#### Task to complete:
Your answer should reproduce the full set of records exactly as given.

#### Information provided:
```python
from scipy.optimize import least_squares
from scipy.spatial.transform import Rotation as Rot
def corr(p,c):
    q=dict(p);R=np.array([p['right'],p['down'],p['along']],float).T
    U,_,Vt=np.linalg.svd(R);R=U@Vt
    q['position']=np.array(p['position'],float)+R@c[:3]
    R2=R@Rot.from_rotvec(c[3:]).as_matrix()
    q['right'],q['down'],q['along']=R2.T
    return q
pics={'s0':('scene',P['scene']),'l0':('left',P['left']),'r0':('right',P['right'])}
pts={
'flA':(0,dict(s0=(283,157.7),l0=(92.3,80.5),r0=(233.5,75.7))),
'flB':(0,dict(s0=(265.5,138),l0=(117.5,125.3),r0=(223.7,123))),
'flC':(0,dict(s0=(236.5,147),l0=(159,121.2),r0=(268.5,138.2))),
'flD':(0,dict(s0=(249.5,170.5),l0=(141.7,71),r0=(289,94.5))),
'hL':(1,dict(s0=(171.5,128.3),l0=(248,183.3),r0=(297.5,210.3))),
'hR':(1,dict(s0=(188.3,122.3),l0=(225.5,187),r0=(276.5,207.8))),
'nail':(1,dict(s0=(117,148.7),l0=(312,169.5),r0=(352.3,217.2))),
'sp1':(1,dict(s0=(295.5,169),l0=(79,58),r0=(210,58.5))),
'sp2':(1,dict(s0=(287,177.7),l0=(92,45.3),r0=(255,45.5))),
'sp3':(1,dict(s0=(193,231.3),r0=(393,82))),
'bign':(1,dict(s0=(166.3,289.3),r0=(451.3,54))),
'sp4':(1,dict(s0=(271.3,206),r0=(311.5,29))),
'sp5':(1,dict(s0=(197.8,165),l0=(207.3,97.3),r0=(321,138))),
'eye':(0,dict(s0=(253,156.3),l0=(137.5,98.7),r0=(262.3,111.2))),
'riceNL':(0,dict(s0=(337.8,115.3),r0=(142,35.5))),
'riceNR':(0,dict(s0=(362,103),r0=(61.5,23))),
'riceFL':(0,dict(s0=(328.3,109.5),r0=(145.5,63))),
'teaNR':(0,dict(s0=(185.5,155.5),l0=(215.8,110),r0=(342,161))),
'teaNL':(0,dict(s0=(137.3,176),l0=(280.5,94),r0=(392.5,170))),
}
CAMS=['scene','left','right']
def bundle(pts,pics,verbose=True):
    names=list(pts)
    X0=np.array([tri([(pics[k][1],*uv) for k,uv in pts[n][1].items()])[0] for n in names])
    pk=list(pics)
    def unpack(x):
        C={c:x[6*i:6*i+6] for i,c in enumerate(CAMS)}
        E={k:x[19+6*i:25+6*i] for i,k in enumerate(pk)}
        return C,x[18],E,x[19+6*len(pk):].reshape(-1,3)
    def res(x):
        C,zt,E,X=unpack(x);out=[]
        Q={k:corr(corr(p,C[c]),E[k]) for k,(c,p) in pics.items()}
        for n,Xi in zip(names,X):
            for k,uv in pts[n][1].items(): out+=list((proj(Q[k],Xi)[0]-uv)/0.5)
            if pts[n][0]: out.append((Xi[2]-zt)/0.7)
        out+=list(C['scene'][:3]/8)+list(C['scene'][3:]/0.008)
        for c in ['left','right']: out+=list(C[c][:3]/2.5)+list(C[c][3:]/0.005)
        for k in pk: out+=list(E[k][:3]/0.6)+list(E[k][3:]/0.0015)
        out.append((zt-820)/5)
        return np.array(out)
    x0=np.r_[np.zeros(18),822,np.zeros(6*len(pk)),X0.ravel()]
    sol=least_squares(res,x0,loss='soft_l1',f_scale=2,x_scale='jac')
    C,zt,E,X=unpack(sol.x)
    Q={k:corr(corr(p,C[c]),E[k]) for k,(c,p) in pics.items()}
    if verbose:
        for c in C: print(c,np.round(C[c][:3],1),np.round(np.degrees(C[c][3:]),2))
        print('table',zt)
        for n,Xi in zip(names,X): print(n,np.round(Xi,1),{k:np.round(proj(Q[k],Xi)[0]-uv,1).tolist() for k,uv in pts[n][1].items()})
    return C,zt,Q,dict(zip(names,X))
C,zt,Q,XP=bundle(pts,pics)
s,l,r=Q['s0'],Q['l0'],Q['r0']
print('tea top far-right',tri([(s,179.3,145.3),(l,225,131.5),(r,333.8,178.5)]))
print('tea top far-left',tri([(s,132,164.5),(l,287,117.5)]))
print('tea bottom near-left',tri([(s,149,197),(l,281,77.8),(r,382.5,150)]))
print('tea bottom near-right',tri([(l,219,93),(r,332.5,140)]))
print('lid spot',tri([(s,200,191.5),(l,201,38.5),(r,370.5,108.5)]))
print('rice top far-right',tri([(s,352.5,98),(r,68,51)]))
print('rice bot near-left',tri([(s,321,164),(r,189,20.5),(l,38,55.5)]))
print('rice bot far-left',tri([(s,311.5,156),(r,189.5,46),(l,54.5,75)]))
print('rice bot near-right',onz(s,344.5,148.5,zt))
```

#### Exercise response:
```python
from scipy.optimize import least_squares
from scipy.spatial.transform import Rotation as Rot
def corr(p,c):
    q=dict(p);R=np.array([p['right'],p['down'],p['along']],float).T
    U,_,Vt=np.linalg.svd(R);R=U@Vt
    q['position']=np.array(p['position'],float)+R@c[:3]
    R2=R@Rot.from_rotvec(c[3:]).as_matrix()
    q['right'],q['down'],q['along']=R2.T
    return q
pics={'s0':('scene',P['scene']),'l0':('left',P['left']),'r0':('right',P['right'])}
pts={
'flA':(0,dict(s0=(283,157.7),l0=(92.3,80.5),r0=(233.5,75.7))),
'flB':(0,dict(s0=(265.5,138),l0=(117.5,125.3),r0=(223.7,123))),
'flC':(0,dict(s0=(236.5,147),l0=(159,121.2),r0=(268.5,138.2))),
'flD':(0,dict(s0=(249.5,170.5),l0=(141.7,71),r0=(289,94.5))),
'hL':(1,dict(s0=(171.5,128.3),l0=(248,183.3),r0=(297.5,210.3))),
'hR':(1,dict(s0=(188.3,122.3),l0=(225.5,187),r0=(276.5,207.8))),
'nail':(1,dict(s0=(117,148.7),l0=(312,169.5),r0=(352.3,217.2))),
'sp1':(1,dict(s0=(295.5,169),l0=(79,58),r0=(210,58.5))),
'sp2':(1,dict(s0=(287,177.7),l0=(92,45.3),r0=(255,45.5))),
'sp3':(1,dict(s0=(193,231.3),r0=(393,82))),
'bign':(1,dict(s0=(166.3,289.3),r0=(451.3,54))),
'sp4':(1,dict(s0=(271.3,206),r0=(311.5,29))),
'sp5':(1,dict(s0=(197.8,165),l0=(207.3,97.3),r0=(321,138))),
'eye':(0,dict(s0=(253,156.3),l0=(137.5,98.7),r0=(262.3,111.2))),
'riceNL':(0,dict(s0=(337.8,115.3),r0=(142,35.5))),
'riceNR':(0,dict(s0=(362,103),r0=(61.5,23))),
'riceFL':(0,dict(s0=(328.3,109.5),r0=(145.5,63))),
'teaNR':(0,dict(s0=(185.5,155.5),l0=(215.8,110),r0=(342,161))),
'teaNL':(0,dict(s0=(137.3,176),l0=(280.5,94),r0=(392.5,170))),
}
CAMS=['scene','left','right']
def bundle(pts,pics,verbose=True):
    names=list(pts)
    X0=np.array([tri([(pics[k][1],*uv) for k,uv in pts[n][1].items()])[0] for n in names])
    pk=list(pics)
    def unpack(x):
        C={c:x[6*i:6*i+6] for i,c in enumerate(CAMS)}
        E={k:x[19+6*i:25+6*i] for i,k in enumerate(pk)}
        return C,x[18],E,x[19+6*len(pk):].reshape(-1,3)
    def res(x):
        C,zt,E,X=unpack(x);out=[]
        Q={k:corr(corr(p,C[c]),E[k]) for k,(c,p) in pics.items()}
        for n,Xi in zip(names,X):
            for k,uv in pts[n][1].items(): out+=list((proj(Q[k],Xi)[0]-uv)/0.5)
            if pts[n][0]: out.append((Xi[2]-zt)/0.7)
        out+=list(C['scene'][:3]/8)+list(C['scene'][3:]/0.008)
        for c in ['left','right']: out+=list(C[c][:3]/2.5)+list(C[c][3:]/0.005)
        for k in pk: out+=list(E[k][:3]/0.6)+list(E[k][3:]/0.0015)
        out.append((zt-820)/5)
        return np.array(out)
    x0=np.r_[np.zeros(18),822,np.zeros(6*len(pk)),X0.ravel()]
    sol=least_squares(res,x0,loss='soft_l1',f_scale=2,x_scale='jac')
    C,zt,E,X=unpack(sol.x)
    Q={k:corr(corr(p,C[c]),E[k]) for k,(c,p) in pics.items()}
    if verbose:
        for c in C: print(c,np.round(C[c][:3],1),np.round(np.degrees(C[c][3:]),2))
        print('table',zt)
        for n,Xi in zip(names,X): print(n,np.round(Xi,1),{k:np.round(proj(Q[k],Xi)[0]-uv,1).tolist() for k,uv in pts[n][1].items()})
    return C,zt,Q,dict(zip(names,X))
C,zt,Q,XP=bundle(pts,pics)
s,l,r=Q['s0'],Q['l0'],Q['r0']
print('tea top far-right',tri([(s,179.3,145.3),(l,225,131.5),(r,333.8,178.5)]))
print('tea top far-left',tri([(s,132,164.5),(l,287,117.5)]))
print('tea bottom near-left',tri([(s,149,197),(l,281,77.8),(r,382.5,150)]))
print('tea bottom near-right',tri([(l,219,93),(r,332.5,140)]))
print('lid spot',tri([(s,200,191.5),(l,201,38.5),(r,370.5,108.5)]))
print('rice top far-right',tri([(s,352.5,98),(r,68,51)]))
print('rice bot near-left',tri([(s,321,164),(r,189,20.5),(l,38,55.5)]))
print('rice bot far-left',tri([(s,311.5,156),(r,189.5,46),(l,54.5,75)]))
print('rice bot near-right',onz(s,344.5,148.5,zt))
```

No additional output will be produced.